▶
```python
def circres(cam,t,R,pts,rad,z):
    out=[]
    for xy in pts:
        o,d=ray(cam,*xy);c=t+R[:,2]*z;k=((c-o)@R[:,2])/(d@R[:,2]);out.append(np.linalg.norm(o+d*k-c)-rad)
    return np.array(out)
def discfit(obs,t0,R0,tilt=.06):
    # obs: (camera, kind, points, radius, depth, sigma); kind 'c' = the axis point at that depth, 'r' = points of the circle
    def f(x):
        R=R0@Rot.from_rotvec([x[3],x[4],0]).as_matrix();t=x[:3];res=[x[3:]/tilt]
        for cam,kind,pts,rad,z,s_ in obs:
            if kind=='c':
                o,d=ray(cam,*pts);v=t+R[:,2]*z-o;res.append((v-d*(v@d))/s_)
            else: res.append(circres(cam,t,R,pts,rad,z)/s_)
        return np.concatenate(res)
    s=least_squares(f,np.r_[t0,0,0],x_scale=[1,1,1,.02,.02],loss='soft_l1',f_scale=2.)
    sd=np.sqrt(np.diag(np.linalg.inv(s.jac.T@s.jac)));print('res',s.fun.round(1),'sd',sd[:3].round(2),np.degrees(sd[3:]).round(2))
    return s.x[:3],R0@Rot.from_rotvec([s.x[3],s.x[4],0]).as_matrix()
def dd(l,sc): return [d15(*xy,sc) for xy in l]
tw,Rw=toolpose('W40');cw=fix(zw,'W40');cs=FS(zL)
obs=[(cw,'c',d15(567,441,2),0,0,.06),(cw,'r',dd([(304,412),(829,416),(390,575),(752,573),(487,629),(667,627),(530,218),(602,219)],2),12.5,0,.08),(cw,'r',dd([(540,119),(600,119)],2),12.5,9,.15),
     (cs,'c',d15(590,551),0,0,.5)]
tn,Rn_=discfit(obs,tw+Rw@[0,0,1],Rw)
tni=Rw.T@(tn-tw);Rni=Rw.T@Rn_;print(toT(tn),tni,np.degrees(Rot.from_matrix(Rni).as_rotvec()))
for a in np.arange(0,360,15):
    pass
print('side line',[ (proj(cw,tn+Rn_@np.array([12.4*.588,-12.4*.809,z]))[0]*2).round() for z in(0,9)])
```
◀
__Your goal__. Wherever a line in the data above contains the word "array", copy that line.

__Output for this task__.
    return np.array(out)
print('side line',[ (proj(cw,tn+Rn_@np.array([12.4*.588,-12.4*.809,z]))[0]*2).round() for z in(0,9)])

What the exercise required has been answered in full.